Mrs Vasquez and her son.

          Photo: The Wall Street Journal

Mrs. Vasquez shuddered at the thought that something was missing from her son’s case. Her son, she said, has spent much of his life in counseling since he began showing signs of emotional problems at age 3. She said he was hospitalized at age 7 after trying to jump out of a moving car. More recently, he said, he had angry outbursts and punched holes in walls. He wanted a gun, Ms. Vasquez told police, but refused to buy him one. Although she had no weapons to carry out an attack when she notified police, she said, she worried she might meet others who could help.

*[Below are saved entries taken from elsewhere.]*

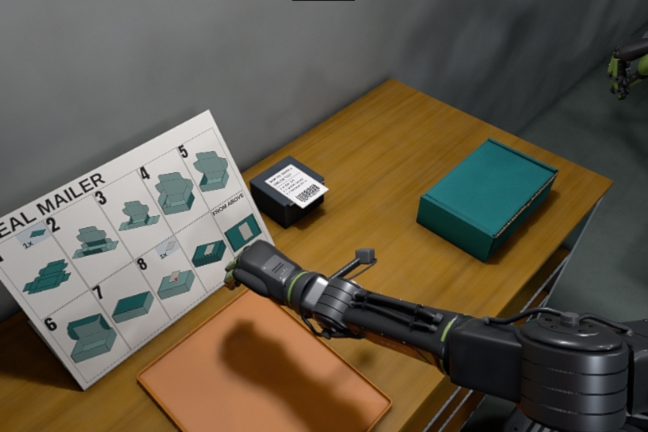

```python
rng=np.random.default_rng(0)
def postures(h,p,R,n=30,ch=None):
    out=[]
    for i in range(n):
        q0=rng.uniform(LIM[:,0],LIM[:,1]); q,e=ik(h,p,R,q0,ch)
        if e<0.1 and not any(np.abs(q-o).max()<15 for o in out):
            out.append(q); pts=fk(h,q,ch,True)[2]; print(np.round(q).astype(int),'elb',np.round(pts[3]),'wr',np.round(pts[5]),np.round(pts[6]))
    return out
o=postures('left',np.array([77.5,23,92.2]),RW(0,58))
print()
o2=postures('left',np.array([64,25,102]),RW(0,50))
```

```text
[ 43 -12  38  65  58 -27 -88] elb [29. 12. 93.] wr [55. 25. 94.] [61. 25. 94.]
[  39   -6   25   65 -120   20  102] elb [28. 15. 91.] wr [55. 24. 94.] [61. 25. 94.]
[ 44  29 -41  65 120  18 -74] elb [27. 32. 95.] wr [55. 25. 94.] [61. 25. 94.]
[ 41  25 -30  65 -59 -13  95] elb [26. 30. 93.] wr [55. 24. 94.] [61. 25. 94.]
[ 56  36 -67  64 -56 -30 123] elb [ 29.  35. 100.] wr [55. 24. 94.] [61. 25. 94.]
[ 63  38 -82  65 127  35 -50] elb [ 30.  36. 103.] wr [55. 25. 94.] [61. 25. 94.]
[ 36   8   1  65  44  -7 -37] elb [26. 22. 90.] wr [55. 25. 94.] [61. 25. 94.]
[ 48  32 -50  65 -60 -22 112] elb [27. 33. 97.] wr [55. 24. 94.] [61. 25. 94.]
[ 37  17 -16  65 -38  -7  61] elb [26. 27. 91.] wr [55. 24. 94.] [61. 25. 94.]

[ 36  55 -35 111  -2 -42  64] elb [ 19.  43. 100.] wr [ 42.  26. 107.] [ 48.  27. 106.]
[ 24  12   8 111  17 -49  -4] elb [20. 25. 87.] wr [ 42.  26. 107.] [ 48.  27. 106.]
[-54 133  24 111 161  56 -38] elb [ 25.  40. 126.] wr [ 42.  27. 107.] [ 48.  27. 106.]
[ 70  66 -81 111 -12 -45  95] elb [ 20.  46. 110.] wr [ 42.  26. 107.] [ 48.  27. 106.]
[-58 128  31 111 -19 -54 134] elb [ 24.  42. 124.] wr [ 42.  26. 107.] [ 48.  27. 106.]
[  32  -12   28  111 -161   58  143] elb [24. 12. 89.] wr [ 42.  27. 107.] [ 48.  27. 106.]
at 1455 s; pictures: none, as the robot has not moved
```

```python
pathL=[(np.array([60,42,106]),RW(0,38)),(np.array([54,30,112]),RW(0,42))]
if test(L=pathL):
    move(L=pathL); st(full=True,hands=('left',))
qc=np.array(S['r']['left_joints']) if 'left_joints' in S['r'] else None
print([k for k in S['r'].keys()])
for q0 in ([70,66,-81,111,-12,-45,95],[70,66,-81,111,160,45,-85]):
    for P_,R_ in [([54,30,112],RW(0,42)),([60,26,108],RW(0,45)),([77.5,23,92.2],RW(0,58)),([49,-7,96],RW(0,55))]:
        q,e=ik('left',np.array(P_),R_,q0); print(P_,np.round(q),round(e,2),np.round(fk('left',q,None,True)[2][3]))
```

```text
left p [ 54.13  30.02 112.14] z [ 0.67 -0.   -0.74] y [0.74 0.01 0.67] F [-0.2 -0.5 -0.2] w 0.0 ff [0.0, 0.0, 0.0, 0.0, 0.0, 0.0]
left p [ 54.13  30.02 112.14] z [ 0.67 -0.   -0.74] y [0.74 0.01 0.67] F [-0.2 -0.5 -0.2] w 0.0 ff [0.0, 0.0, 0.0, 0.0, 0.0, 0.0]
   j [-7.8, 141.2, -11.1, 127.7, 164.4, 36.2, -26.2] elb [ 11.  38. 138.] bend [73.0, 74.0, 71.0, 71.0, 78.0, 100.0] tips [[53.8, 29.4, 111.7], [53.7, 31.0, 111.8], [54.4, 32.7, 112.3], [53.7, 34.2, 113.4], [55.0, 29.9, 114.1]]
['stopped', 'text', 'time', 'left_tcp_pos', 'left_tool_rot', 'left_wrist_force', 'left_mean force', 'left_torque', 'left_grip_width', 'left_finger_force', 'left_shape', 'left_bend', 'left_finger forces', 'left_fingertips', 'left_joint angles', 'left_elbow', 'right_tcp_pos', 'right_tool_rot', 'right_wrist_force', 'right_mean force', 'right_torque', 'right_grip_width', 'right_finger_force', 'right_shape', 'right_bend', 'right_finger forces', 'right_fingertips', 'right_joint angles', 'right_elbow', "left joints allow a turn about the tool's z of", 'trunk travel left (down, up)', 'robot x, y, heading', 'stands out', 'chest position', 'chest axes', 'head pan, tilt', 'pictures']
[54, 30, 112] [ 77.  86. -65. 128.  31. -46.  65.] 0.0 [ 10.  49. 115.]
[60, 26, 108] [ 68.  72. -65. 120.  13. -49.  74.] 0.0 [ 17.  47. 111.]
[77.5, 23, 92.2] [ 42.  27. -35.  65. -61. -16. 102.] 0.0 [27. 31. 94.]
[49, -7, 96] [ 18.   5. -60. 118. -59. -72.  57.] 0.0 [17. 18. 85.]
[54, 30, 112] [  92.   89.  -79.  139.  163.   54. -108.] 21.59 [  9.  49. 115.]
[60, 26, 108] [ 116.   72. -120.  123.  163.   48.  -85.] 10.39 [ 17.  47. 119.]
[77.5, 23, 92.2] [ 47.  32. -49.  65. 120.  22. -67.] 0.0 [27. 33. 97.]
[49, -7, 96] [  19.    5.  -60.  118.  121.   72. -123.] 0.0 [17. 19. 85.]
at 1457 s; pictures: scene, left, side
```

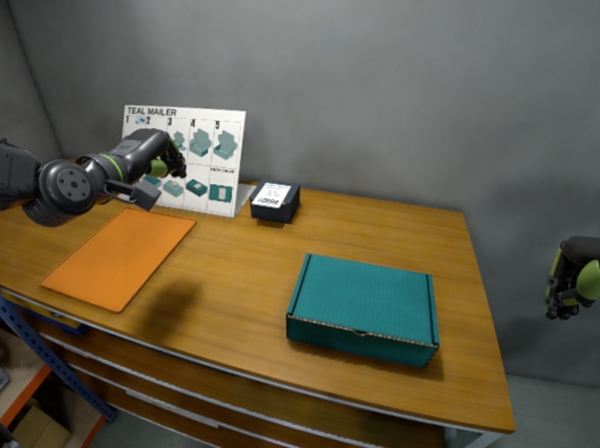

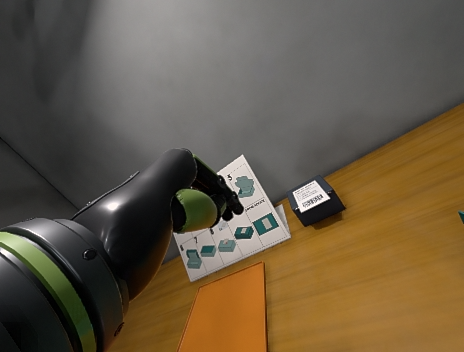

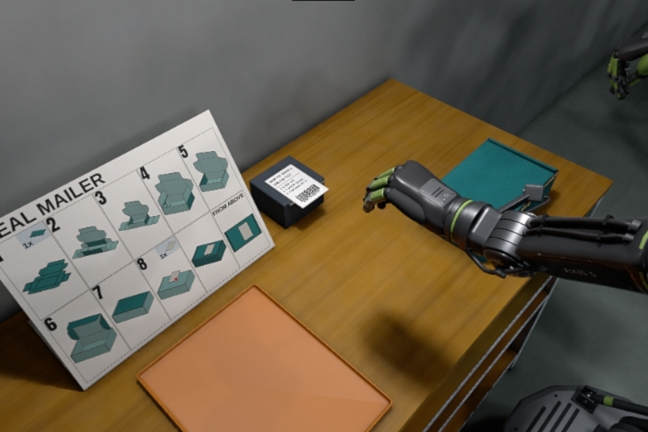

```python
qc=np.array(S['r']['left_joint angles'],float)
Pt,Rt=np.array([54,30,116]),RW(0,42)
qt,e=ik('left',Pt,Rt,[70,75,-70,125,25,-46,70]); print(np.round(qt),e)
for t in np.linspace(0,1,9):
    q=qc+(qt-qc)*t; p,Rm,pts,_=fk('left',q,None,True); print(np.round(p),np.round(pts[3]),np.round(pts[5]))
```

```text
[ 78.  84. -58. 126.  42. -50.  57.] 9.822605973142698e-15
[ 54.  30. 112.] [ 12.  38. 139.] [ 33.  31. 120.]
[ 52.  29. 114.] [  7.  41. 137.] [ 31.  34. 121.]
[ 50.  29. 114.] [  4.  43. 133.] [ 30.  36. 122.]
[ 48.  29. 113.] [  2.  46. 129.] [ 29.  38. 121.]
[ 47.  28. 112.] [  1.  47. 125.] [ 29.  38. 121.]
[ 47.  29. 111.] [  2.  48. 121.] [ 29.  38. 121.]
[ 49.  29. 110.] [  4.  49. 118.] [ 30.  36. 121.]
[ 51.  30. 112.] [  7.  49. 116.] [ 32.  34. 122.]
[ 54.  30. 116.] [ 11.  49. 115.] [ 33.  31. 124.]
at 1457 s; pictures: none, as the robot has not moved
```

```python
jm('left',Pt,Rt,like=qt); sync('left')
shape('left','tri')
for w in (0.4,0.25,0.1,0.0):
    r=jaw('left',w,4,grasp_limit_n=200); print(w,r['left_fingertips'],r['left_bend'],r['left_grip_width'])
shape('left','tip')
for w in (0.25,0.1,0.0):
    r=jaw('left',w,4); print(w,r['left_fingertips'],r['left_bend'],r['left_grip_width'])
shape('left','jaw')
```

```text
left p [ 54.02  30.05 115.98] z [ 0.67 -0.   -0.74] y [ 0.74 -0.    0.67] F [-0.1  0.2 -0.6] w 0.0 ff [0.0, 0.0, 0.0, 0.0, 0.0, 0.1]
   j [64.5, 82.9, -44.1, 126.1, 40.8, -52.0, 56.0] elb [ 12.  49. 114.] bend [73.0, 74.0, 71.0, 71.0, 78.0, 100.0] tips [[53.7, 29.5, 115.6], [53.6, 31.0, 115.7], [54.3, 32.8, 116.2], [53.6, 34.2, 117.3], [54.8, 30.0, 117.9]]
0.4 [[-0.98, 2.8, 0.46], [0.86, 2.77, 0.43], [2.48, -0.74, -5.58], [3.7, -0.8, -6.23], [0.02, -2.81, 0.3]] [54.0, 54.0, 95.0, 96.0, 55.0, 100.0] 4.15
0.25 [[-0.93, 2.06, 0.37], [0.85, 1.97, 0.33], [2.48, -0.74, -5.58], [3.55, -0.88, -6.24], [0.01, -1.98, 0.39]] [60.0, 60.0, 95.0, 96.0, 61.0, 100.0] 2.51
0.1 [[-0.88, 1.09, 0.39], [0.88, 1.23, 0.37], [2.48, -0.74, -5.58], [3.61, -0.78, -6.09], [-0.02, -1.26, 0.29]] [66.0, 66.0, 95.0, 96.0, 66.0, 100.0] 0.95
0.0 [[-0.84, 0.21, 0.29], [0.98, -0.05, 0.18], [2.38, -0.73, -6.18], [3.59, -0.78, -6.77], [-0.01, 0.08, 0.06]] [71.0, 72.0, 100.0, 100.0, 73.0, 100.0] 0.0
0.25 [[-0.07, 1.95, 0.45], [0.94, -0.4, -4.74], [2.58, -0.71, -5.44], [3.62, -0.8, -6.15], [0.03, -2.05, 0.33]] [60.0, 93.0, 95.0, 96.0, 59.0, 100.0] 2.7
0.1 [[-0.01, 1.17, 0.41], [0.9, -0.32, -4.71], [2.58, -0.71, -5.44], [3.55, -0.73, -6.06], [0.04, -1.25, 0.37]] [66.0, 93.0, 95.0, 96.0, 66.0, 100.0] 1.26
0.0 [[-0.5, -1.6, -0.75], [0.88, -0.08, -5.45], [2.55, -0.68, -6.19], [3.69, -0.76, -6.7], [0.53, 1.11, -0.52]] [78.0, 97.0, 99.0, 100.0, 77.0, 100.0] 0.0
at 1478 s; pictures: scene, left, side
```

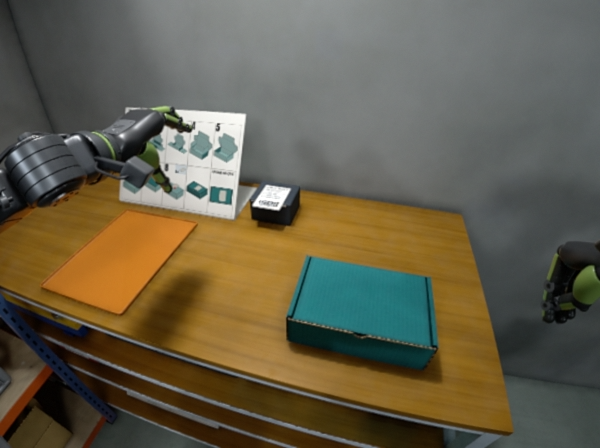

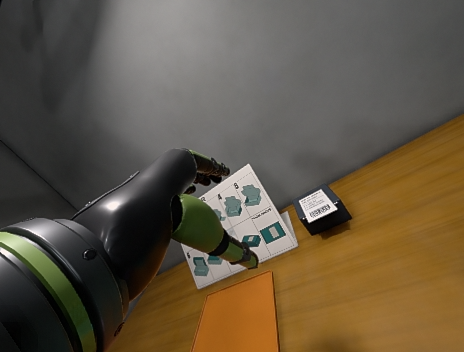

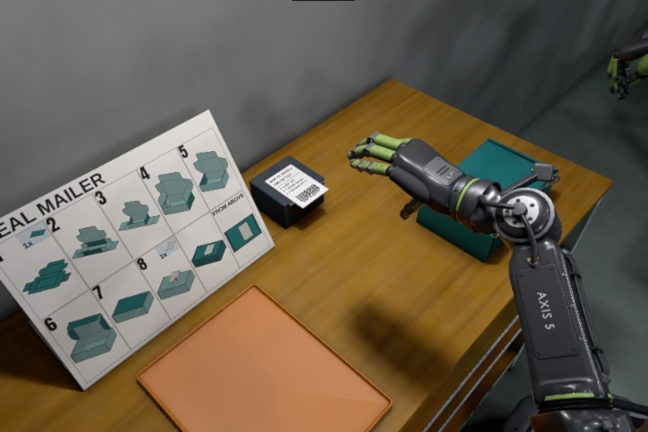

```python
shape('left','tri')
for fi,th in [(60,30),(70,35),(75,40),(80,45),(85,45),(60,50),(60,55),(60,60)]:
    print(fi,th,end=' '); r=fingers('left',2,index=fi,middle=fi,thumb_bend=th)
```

Her son, now back with his mother, said in an interview that at the time his diary was found, he was angry about his life, including poor progress in treatment, a harsh childhood in poverty, a sense that he abandoned by his mother and being bullied at school. He wasn’t on consistent mental health medication at the time, she said, and “his paranoia was through the roof.” As for the focus on mass shooters, he called it a passing interest. He said he doesn’t think his mother needed to get the police involved and is still upset she did. Some of Ms. Vasquez’s relatives also questioned whether she had gone overboard by involving the police. “Some people thought maybe she lured him to get him out of the house,” said Susan Tate, Ms. Vazquez’s mother. Mrs Tate said she had also noticed her grandson’s behavioral problems and fixation on violence. The diary found by police, detailed in the arrest warrant, contained depictions of violent scenes, including people hiding under classroom tables to escape an assailant, a promise to cause more havoc than Oklahoma City bomber Timothy McVeigh and an entrance called the anniversary of the Columbine school massacre a day of celebration.

Ms Vazquez’s son said he has changed a lot since he kept his diary.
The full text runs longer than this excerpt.